A 98,000-gallon bill in July

Gopp says her July bill was for 98,000 gallons, the same as Liu’s.

It’s not fair, she said, that the city never offered her a cut rate but reduced Liu’s bill after Liu wrote a letter of complaint to the San Jose Mercury News. With reluctance, Gopp and her husband paid their full $391 fee for July.

“My bill had been $9 before that,” Gopp said. “They told us we had no choice. … They said, ‘Our meters don’t lie.’ ”

Gopp and her husband put in a new lawn in the first half of July and admittedly used more water than normal then, but “There’s no way” they used 98,000 gallons, Julie Gopp said. Otherwise, she never watered her lawn for more than 20 minutes a day, she said – as she does now.

“We had no puddles of water in back or in front or going down the street,” Gopp said. “Our rates now are way under $100, even with a new lawn in,” Gopp said.

Dorn said the new lawn is probably the reason for the Gopps’ high bill. Watering a new lawn would use about three times as much water as normal, he estimated.

Zappa couldn’t remember when the bill was from and hadn’t located it in his records, but he’s almost sure it was also for 98,000 gallons. That’s why he was so struck by the story on Liu, he said.

After arguing the point with city officials at some length, Zappa said he caved in and paid the bill. He also paid the city $65 to inspect his meter, which the city found to be in working order. The crux was, he said, the next month’s bill was back to normal, and he hadn’t fixed anything.

“The city won’t back down,” he said. “Fighting it was impossible, but there was no possible way I could have used that much water, even if I had drained and refilled my pool, … even if my neighbors had filled their pools from my water.”

San Jose’s diagnostic team

The San Jose Water Co., a private utility big enough to serve a city of nearly a million people, has a specially trained water conservation staff that will conduct a “water audit” on someone’s home when a complaint cannot be explained at the meter, according to Customer Service Director Bob Day.

When someone reports an unusually high water bill, both Gilroy and San Jose water staff do the same thing first; they send a technician to the house to recheck the meter and check for a system leak by shutting off all water and seeing if the meter still registers any flow.

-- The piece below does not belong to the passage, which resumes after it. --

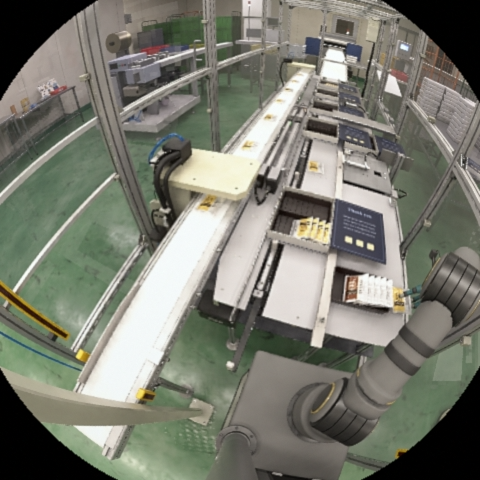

If no leak is evident, the meter reading is the same and the customer is still not satisfied, the San Jose Water Co. might send in its water conservation team to diagnose the problem.

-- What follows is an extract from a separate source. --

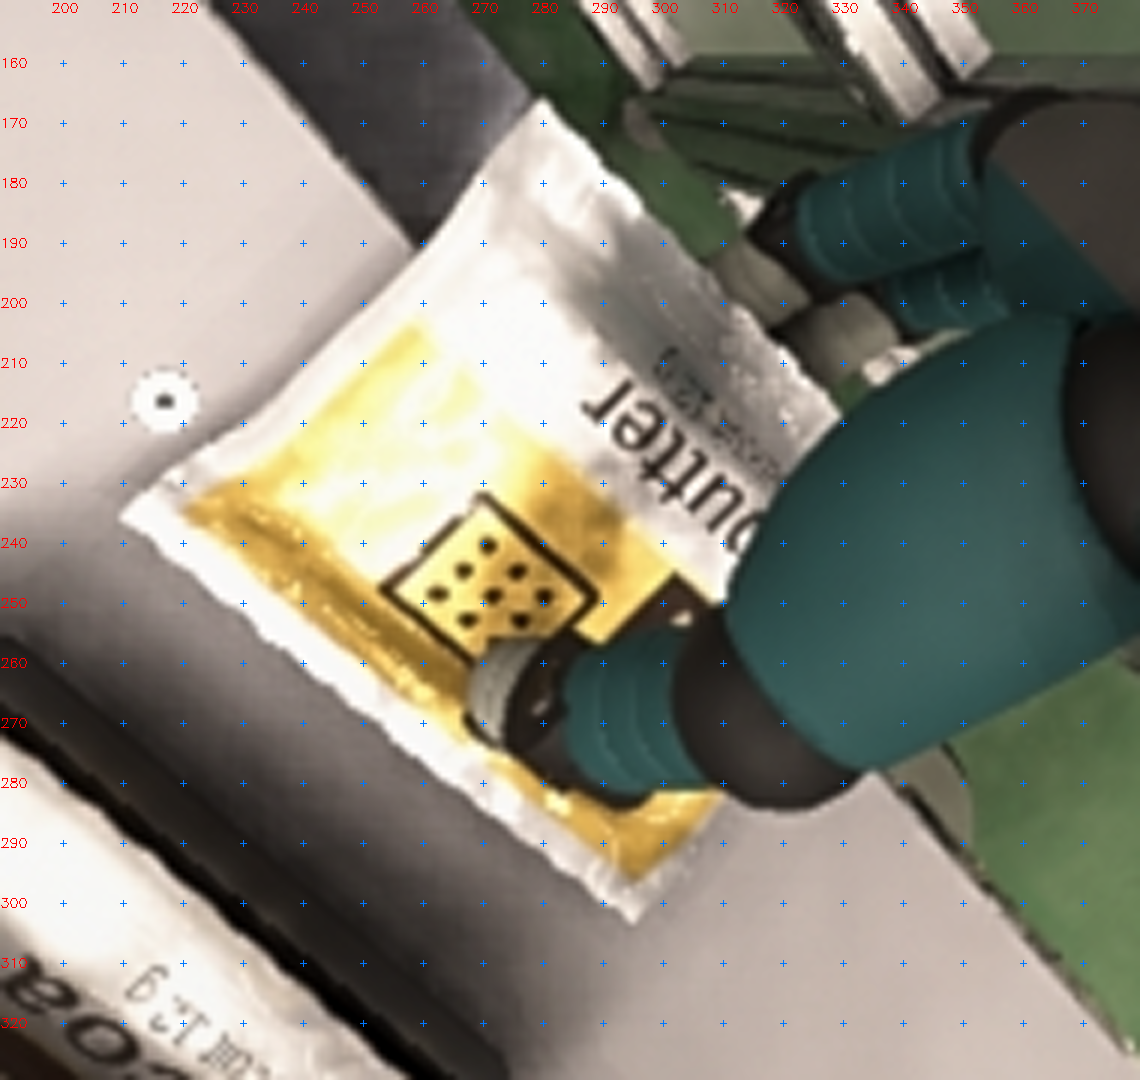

“I would say that it’s pretty close to 75 percent of the time or more where we can actually figure out what happened,” Day said.

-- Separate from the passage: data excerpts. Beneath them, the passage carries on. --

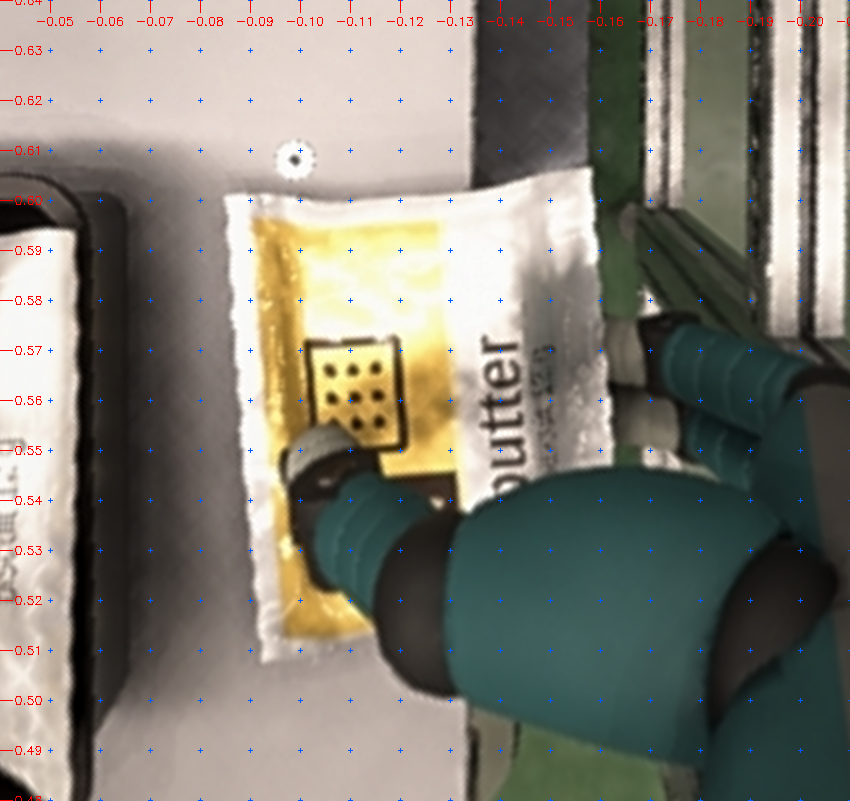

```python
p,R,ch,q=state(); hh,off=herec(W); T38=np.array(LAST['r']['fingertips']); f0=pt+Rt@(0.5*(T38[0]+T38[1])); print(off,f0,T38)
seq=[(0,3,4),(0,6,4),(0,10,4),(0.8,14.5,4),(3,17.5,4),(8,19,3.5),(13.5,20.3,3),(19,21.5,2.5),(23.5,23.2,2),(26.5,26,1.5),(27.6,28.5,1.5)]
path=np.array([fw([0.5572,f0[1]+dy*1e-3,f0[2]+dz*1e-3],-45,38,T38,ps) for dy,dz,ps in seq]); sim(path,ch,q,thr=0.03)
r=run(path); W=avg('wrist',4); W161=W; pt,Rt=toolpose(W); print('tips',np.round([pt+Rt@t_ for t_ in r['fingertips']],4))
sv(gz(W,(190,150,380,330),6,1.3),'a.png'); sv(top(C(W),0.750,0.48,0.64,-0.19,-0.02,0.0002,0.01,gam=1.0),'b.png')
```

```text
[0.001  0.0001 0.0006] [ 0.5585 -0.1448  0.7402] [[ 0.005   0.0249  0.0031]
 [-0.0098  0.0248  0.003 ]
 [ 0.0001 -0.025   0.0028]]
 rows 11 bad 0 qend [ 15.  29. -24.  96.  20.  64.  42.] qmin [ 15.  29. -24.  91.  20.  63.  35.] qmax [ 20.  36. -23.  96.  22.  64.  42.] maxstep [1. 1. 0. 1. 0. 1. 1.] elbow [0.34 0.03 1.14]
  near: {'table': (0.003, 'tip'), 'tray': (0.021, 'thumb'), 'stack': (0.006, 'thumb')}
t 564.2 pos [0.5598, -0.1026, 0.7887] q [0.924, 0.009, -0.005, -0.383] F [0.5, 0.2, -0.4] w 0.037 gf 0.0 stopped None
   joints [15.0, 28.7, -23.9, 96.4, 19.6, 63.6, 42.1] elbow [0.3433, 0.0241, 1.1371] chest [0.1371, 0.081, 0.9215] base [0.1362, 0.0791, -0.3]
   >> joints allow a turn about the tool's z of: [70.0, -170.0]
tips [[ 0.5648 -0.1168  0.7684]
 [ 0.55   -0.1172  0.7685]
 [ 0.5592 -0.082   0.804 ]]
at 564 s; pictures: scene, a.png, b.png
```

In Gilroy, a meter checker might check someone’s home for leaks if a system leak was showing on the meter at the time and if the resident invited the technician inside, Dorn said.

It’s often hard to reconstruct what happened four to six weeks after the high water use, Day said. If staff can’t explain the usage, the company might, as Gilroy does, offer to disassemble and inspect the meter. Day agreed that meters generally can’t run fast (They can run slow if they are old) but said he has heard of extremely rare cases where meters skipped numbers.

Residents can read their own water meter. While today’s meters utilize computer chips instead of mechanical counters, they still have visible numbers.